Je réponds affirmativement à cette question. Il existe une discrimination. Un exemple tout bête : après avoir quitté la famille d'accueil, j'ai été placé dans une MECS. J'avais demandé à partir, je pensais avoir atteint un niveau d'autonomie, je voulais passer en appartement, passer en paix en semi-autonomie. J'ai donc été placé dans un groupe où on mélangeait, à l'époque, tous les enfants. Aujourd'hui, il existe des catégories d'enfants, et quand ces catégories d'enfants ont commencé à être créées, ma soeur sortait de sa famille d'accueil. Elle a donc été placée dans une structure MNA.
Je touchais une allocation de 360 euros pour subvenir à mes besoins. L'appartement appartenait à la structure qui payait les loyers. Ma soeur touchait une allocation de 210 euros parce qu'elle faisait partie d'une structure MNA. Les moyens étaient différents. Notre structure comprenait dix éducateurs qui travaillaient vingt-quatre heures sur vingt-quatre, ils faisaient les nuits. Dans la structure de ma soeur, quatre éducateurs travaillaient jusqu'à dix-neuf heures. L'établissement était fermé le week-end.
Nous avions 40 euros d'argent de poche, les MNA n'en avaient pas. Face à ces situations, j'étais souvent gêné parce que c'était ma soeur. Moi, j'avais tout bien, on peut dire ; par contre, elle n'avait rien du tout. Le plus moche dans l'histoire c'est quand le département dont ma ville dépend a décidé d'interdire les contrats Jeune majeur aux MNA, de couper et de ne plus le renouveler à ceux qui l'avaient. Le mien n'a pas été renouvelé et ma soeur n'a jamais eu de contrat Jeune majeur à ses dix-huit ans.
Après dix-huit ans on devait se préparer à quitter la structure et les autres jeunes qui vivaient avec nous, qui étaient nos colocataires dans les mêmes appartements, pouvaient rester jusqu'à vingt et un ans ; ils n'avaient pas à s'inquiéter.
Ensuite, le département a envoyé une lettre aux directions des structures expliquant que les contrats jeune majeur, c'était écrit noir sur blanc, seraient coupés à tous les jeunes MNA parce que s'il fallait faire des économies, il fallait les faire sur les MNA, non sur les autres jeunes.
Je suis parti parce que je ne pouvais plus mendier de contrat Jeune majeur. La dernière fois que j'ai réussi à renouveler un contrat Jeune majeur c'était parce que je venais de me faire opérer du genou. Il me fallait une deuxième blessure pour continuer à être pris en charge.

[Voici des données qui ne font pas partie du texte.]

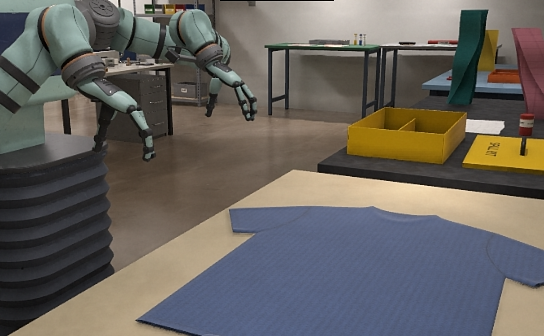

Les dix-huit ans de ma soeur approchaient. Elle avait déjà fait ses valises et n'avait pas encore les papiers. Elle avait déjà reçu une lettre de refus à sa demande l'informant qu'elle ne pouvait accéder à un contrat Jeune majeur. Elle a obtenu sa naturalisation trois jours avant ses dix-huit ans. On lui a donné six mois de contrat Jeune majeur parce qu'elle était devenue française. Elle n'a pas accepté de rester, elle est partie parce qu'elle avait pris ses précautions pour aller de l'avant. Donc, à son dix-huitième anniversaire, elle a pris ses valises et elle a quitté l'ASE.
J'ai vu ces situations. J'ai été témoin d'une scène révoltante, de plus quand aujourd'hui je suis professionnel de la protection de l'enfance. J'ai été révolté de voir un jeune être arraché d'une structure ASE par les forces de l'ordre pour le mettre à la rue.
La mission s'est inversée. Avant, les forces de l'ordre prenaient les jeunes de la rue pour les placer dans les structures ASE. Aujourd'hui, une direction de la protection de l'enfance se permet d'appeler la police parce qu'un jeune ne veut pas sortir de l'appartement, tout simplement parce qu'il ne sait pas où aller. Du coup, la police, le prend, lui et ses affaires, et le dépose à la gare la plus proche.
C'est une situation que des jeunes vivent quasiment tous les jours.
Il existe des dispositifs d'évaluation fantômes que certains départements créent pour essayer de répondre, ou de ne pas répondre, à leurs obligations.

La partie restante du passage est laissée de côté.